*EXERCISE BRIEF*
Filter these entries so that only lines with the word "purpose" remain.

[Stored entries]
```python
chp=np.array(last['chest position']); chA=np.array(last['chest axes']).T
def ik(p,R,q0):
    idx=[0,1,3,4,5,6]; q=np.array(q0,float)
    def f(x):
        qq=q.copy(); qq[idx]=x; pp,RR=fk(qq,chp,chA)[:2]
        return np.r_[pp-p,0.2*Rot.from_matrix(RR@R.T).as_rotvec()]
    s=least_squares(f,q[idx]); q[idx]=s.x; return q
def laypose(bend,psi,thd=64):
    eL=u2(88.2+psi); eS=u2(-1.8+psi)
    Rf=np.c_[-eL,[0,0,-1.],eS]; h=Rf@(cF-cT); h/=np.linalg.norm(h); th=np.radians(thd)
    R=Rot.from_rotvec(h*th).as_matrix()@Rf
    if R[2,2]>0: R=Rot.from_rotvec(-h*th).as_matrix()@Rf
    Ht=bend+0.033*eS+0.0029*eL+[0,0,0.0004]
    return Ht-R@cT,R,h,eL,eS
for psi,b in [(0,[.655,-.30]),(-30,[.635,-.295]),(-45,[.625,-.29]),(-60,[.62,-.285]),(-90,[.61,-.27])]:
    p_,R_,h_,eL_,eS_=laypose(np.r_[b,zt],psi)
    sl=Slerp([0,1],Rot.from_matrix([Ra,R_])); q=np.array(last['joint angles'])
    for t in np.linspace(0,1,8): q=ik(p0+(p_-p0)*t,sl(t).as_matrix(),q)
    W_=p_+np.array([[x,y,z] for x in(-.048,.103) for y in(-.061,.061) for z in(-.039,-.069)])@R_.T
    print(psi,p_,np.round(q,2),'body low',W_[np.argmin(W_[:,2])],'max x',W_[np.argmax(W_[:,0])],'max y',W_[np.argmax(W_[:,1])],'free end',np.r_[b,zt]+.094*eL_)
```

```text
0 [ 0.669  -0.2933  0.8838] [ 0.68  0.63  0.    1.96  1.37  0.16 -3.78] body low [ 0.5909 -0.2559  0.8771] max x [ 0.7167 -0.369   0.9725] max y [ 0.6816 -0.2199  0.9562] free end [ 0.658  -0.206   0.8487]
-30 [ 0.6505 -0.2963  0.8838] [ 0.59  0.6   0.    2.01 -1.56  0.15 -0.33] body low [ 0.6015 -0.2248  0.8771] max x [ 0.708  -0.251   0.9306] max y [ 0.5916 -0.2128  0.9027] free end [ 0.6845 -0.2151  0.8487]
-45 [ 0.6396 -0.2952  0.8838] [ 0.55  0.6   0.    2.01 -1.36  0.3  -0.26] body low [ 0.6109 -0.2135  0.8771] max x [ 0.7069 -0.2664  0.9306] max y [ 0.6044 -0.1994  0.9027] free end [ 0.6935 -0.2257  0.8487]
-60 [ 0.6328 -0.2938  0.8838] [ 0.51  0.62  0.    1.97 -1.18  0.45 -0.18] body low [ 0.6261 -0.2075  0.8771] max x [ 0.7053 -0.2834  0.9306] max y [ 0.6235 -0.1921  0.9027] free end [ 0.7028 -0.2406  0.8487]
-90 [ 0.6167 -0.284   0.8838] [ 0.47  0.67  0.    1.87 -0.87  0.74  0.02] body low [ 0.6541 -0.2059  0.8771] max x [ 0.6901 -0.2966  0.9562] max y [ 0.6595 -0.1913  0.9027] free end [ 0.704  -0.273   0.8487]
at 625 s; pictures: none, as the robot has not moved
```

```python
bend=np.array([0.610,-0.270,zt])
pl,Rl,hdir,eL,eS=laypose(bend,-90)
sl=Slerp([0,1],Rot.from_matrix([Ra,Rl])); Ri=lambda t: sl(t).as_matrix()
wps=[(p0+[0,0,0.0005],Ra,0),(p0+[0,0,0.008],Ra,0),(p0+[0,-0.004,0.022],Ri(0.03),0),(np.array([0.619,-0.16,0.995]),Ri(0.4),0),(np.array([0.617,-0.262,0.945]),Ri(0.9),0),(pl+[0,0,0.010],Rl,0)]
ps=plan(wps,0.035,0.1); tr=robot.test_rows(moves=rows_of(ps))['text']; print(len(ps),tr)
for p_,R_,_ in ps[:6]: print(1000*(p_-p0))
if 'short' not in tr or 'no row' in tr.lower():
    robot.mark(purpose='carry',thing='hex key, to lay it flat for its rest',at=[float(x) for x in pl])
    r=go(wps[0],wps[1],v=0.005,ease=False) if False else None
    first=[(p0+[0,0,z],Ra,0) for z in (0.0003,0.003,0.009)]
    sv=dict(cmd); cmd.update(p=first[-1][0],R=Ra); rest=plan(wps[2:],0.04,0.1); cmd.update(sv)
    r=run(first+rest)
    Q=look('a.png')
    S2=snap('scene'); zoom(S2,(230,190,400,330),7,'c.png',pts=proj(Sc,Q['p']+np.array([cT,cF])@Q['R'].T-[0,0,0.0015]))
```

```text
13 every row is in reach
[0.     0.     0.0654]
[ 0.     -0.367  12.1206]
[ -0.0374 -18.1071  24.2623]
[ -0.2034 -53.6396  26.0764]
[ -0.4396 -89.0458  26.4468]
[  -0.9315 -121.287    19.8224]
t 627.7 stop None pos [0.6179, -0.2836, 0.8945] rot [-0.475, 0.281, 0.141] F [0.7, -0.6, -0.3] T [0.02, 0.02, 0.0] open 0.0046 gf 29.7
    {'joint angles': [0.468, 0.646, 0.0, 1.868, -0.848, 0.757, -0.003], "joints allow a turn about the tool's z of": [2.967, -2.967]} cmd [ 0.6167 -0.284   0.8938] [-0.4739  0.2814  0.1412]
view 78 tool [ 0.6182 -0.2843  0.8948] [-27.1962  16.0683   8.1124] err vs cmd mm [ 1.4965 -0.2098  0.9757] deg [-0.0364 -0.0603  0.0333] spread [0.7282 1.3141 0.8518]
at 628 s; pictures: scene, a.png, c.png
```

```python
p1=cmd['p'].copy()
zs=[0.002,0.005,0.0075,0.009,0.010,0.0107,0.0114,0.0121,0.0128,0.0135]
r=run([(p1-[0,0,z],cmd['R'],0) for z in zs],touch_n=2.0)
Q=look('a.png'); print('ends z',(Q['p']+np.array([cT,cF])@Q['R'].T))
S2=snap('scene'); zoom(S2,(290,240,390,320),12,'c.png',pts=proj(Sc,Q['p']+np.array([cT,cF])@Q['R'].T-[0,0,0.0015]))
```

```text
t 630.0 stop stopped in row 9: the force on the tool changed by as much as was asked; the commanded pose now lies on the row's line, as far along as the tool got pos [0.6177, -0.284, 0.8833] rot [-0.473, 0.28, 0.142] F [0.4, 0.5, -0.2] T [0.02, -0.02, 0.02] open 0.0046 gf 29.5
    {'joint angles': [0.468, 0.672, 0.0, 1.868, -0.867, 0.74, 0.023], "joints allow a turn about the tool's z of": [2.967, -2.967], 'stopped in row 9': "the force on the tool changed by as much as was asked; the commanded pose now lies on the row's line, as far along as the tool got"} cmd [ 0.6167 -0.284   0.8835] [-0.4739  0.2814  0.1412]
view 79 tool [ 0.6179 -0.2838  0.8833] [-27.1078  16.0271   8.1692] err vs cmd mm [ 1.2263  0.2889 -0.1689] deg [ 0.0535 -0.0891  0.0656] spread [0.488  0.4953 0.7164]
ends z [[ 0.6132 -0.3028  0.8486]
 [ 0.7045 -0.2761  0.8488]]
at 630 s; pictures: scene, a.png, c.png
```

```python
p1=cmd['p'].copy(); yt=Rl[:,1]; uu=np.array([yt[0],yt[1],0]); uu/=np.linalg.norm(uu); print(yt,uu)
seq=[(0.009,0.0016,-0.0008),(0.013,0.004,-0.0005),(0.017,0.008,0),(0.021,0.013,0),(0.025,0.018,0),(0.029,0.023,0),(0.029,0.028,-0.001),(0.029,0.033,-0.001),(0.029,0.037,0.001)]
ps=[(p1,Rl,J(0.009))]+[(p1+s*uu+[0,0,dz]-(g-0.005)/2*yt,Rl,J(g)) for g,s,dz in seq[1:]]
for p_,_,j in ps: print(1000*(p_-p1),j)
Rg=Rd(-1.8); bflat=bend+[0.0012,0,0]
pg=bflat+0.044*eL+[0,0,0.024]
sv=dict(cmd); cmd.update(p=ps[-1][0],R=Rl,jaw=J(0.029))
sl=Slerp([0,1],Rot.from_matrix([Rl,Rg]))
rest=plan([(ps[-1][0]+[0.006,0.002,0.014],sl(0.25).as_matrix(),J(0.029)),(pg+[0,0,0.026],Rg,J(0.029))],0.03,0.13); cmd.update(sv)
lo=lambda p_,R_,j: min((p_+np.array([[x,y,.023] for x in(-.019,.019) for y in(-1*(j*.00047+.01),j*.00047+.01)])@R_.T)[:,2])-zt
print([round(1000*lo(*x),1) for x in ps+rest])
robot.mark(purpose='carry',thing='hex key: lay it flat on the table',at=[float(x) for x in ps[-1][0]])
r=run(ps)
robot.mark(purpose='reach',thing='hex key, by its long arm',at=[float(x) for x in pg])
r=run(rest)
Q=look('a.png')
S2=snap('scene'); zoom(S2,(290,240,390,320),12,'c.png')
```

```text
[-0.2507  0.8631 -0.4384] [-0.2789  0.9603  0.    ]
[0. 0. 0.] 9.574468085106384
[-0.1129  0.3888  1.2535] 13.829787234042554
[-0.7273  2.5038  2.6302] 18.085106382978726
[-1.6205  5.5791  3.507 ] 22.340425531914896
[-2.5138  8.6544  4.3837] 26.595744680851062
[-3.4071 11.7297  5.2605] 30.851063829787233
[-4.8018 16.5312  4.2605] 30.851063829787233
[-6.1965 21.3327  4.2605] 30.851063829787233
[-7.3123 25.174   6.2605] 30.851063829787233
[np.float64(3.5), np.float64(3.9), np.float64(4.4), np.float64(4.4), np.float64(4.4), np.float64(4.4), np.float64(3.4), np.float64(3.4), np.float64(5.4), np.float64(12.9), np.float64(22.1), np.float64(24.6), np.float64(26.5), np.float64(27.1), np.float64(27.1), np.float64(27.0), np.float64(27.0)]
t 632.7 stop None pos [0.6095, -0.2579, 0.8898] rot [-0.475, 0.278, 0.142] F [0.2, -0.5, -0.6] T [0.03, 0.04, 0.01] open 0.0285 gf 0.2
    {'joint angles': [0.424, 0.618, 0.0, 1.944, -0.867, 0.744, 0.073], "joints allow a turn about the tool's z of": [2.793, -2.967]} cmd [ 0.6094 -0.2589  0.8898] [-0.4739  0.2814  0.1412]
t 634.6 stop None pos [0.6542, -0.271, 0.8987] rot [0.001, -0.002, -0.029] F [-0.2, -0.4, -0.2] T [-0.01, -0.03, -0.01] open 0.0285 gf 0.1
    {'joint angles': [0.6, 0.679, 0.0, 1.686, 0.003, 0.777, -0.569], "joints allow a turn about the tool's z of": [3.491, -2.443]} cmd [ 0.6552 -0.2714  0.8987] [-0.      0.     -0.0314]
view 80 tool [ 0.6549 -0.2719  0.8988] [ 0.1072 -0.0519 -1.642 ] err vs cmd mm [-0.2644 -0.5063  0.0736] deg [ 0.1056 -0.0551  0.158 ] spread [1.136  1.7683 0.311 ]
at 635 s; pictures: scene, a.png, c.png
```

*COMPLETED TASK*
    robot.mark(purpose='carry',thing='hex key, to lay it flat for its rest',at=[float(x) for x in pl])
robot.mark(purpose='carry',thing='hex key: lay it flat on the table',at=[float(x) for x in ps[-1][0]])
robot.mark(purpose='reach',thing='hex key, by its long arm',at=[float(x) for x in pg])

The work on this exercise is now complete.